Simon Says ... Nothing

Washington City Paper | April 28, 2006
Do you think American Idol is ridiculous? How about our president? American Dreamz is hoping that, in its own words, both make you “want to projectile-vomit.” Well, maybe you don’t have to feel that strongly about the TV show. After all, even if you believe AI is the epitome of the cookie-cutter mediocrity our screwed-up culture seems to embrace, you still watch it, right? If you didn’t, you wouldn’t get any of Weitz’s jokes.

Writer-director Paul Weitz, who brought us 2002’s About a Boy and 2004’s In Good Company, does a fine job drawing up Martin Tweed (Hugh Grant), a transparently Simon Cowell–ish television personality who lords it over a familiar-looking show called American Dreamz. After heartfelt performances, Tweed says things to Dreamz contestants—many of whom mimic former Idol players—such as “Cindy, I’ve felt this way before. And it was just before I wanted to kill myself.” Weitz goes out of his way to demonstrate that the judge is pretty much the same—straightforward, occasionally mean, unapologetic about his what-are-these-human-emotions attitude—when the cameras are off. When a girlfriend dumps Tweed at the beginning of the movie, he tells her, momentarily all Ryan Seacrest–like, that she’s “amazing.” Then, in self-aware Cowell mode, he says, “You make me feel like being a better person. And I’m not a better person.”

Grant, who is so much more fun as a self-absorbed font of sarcasm than a gooey romantic lead, gets the bulk of the screen time—and therefore gets the bulk of the humor. He’s, as always, a charming comedian, though he’s matched by Dennis Quaid, who delivers a subtle W, er, President Stanton. With an eerily Laura-cloned first lady (Marcia Gay Harden) at his side, Stanton, who’s been avoiding public appearances for a couple of weeks, makes a decision one day to read some newspapers while he’s eating breakfast. (When his chief of staff, the Cheney-disguised Willem Dafoe, comes into the room, he asks, “What’s with the papers? New puppy?”) The prez takes a lot of hits, from becoming lost when a speech-feeding device pops out of his ear to talking to his wife about her suggestion of “happy pills,” a discussion that leads to an explanation of what a placebo is. “Sometimes I think I’m a placebo!” Quaid’s commander-in-chief declares.

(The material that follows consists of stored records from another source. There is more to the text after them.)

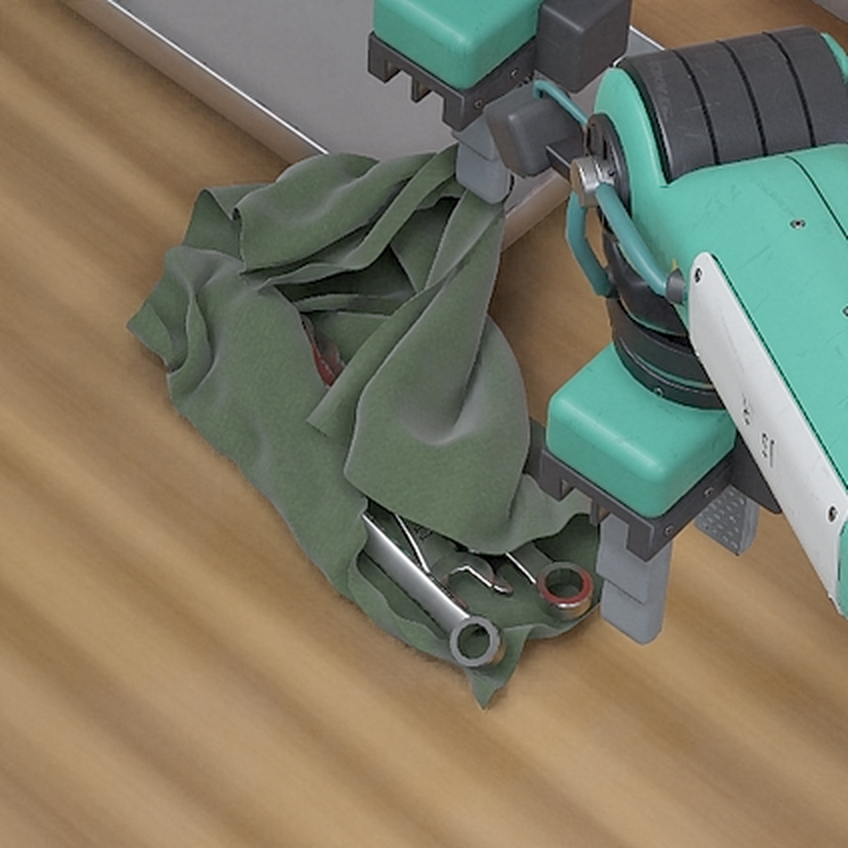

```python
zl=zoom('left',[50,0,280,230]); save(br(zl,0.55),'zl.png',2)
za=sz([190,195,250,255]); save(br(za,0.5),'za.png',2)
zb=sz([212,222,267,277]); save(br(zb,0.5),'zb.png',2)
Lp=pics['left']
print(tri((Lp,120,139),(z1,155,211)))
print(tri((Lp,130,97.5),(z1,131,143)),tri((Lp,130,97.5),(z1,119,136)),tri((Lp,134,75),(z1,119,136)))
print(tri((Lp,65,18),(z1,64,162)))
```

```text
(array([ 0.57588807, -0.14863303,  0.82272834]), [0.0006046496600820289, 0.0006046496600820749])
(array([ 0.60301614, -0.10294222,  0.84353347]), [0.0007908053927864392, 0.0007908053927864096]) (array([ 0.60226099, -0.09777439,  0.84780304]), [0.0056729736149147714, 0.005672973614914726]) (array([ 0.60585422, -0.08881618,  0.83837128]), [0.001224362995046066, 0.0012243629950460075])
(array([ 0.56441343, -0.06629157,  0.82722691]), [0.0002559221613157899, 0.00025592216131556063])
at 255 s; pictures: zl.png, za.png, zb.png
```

Seth Meyers also gets laughs as Chet, a ruthless agent—as if there were any other kind in Hollywood—out to make a star of Ohio Dreamz-er Sally Kendoo (Mandy Moore). Reality-TV cynics will just get affirmation here: The filming of Sally’s giddily receiving notice that she’s been selected for the show gets two takes because the first wasn’t good enough. And Chet manipulates the broken relationship between Sally and William Williams (Chris Klein)—dumped, he joins the Army and is immediately sent to Iraq—to maximum audience-wooing effect. There’s more lowest-common-denominator-baiting, too: A news report captures Sally at her waitressing job surrounded by, as the caption notes, “unemployed bar patrons.” And her first number is, naturally, “Mom, Don’t Drink Me to Bed Tonight.”

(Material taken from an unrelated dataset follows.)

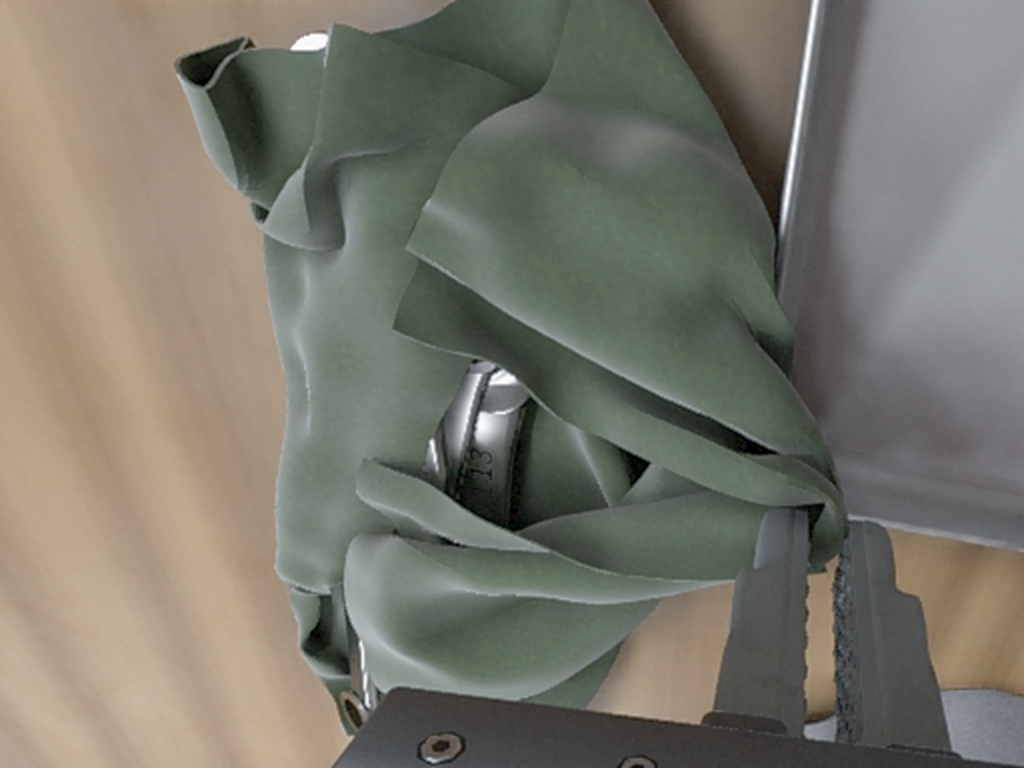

Weitz works terrorism into the plot, too, but despite the currency of its topics, American Dreamz never feels like true satire. It doesn’t make you think, and it won’t make you feel any smarter than watching American Idol does. Like a lot of reality TV, AI at some level wants you to feel superior to the people on it—to believe that you’d at least be a better dresser or social engineer, if not a better singer or judge of talent. Weitz’s critique is built into the show itself, which means American Dreamz needs to do some diagnosis of our screwed-up culture in addition to pointing out its symptoms. If the entertaining script and humorous performances are enough to leave you happy, call them a placebo.